Winzer und Landwirte, die sich wie Alexandra Becker diese Vermittlung von Wissen und Kompetenzen zur Aufgabe gemacht haben, können sich dafür auch qualifizieren. So organisiert das vom i.m.a betreute „Forum Lernort Bauernhof“ immer wieder Fortbildungen. Neben dem pädagogischen Training wird auch über praktische Dinge informiert, wie zum Beispiel über den Versicherungsschutz beim Besuch von Schulklassen auf einem Bauernhof oder über Steuerfragen im Hinblick auf die Tätigkeit im Bildungsbereich.

Lehrmaterial für Symbiose aus Theorie und Praxis

Die Reportage über den „Lernort Bauernhof“ von Winzerin Alexandra Becker wurde mit einem Unterrichtsbaustein ergänzt. Er informiert über das Wachstum der Trauben, über die Historie der Reben, benennt Unterschiede zwischen den Rebsorten oder zwischen Tafeltrauben und Keltertrauben.

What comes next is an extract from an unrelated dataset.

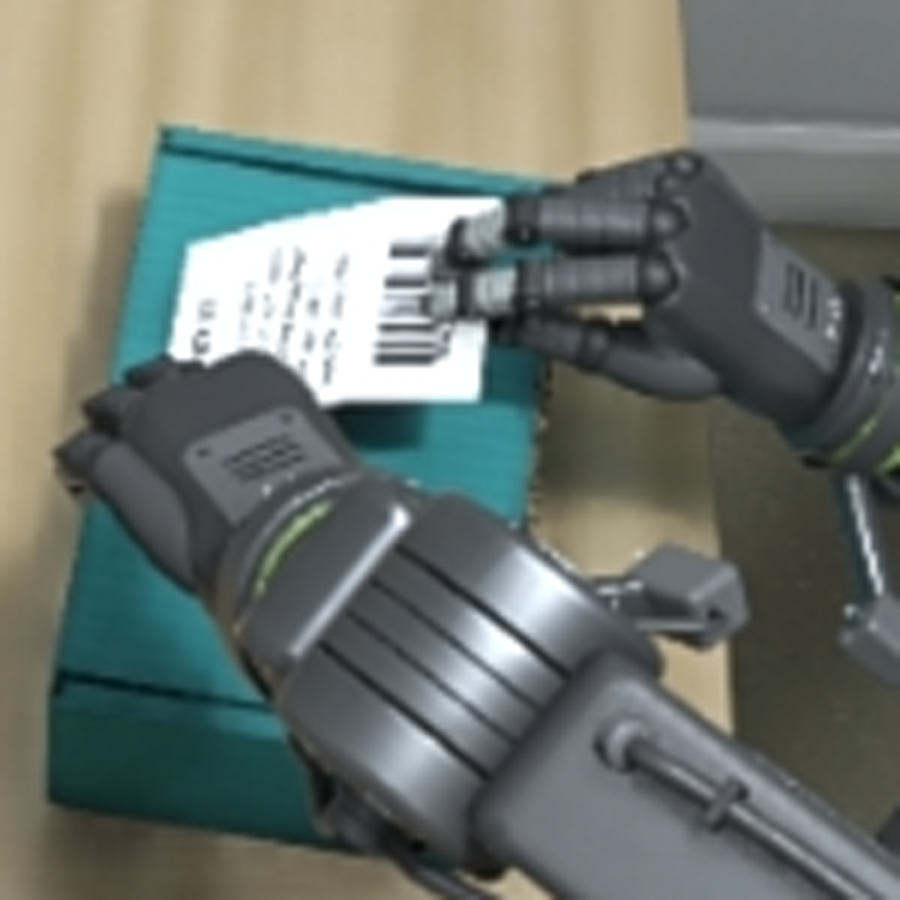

Die Kultivierung der Rebstöcke wird ebenso beschrieben wie der Ablauf eines Weinjahres. Die Sachinformation widmet sich dem Thema Wein von der Blüte bis zur Frucht und endet nach der Ernte beim Abfüllen der Flaschen. Einerseits wird erläutert, wie aus Most durch Pasteurisierung Traubensaft entsteht, andererseits wird der Gärvorgang auf dem Weg zum alkoholhaltigen Wein beschrieben. Die sachlich-fundierten Lehr- und Lernmaterialien werden von den Pädagogen geschätzt. Sie sammeln sie in ebenfalls vom i.m.a angebotenen Ordnern, in denen die Unterrichtsbausteine nach Rubriken einsortiert werden. Entscheidend für die Akzeptanz der Materialien ist jedoch deren inhaltliche Neutralität. Daher wird strikt darauf geachtet, dass zum Beispiel der in Medien immer wieder thematisierte vermeintliche Gegensatz zwischen konventioneller oder ökologischer Landwirtschaft vermieden und weder für die eine noch die andere Wirtschaftsweise plädiert wird, sondern dass beide Bereiche gleichberechtigt dargestellt werden.

Das Weinthema im aktuellen Heft hat inzwischen neben Zustimmung aus Fachkreisen sogar Interesse an der Realisierung eines eigenen Weinbauthemas bei einem Winzerverband in einem Bundesland geweckt, wo kaum Weinbau vermutet wird: in Brandenburg.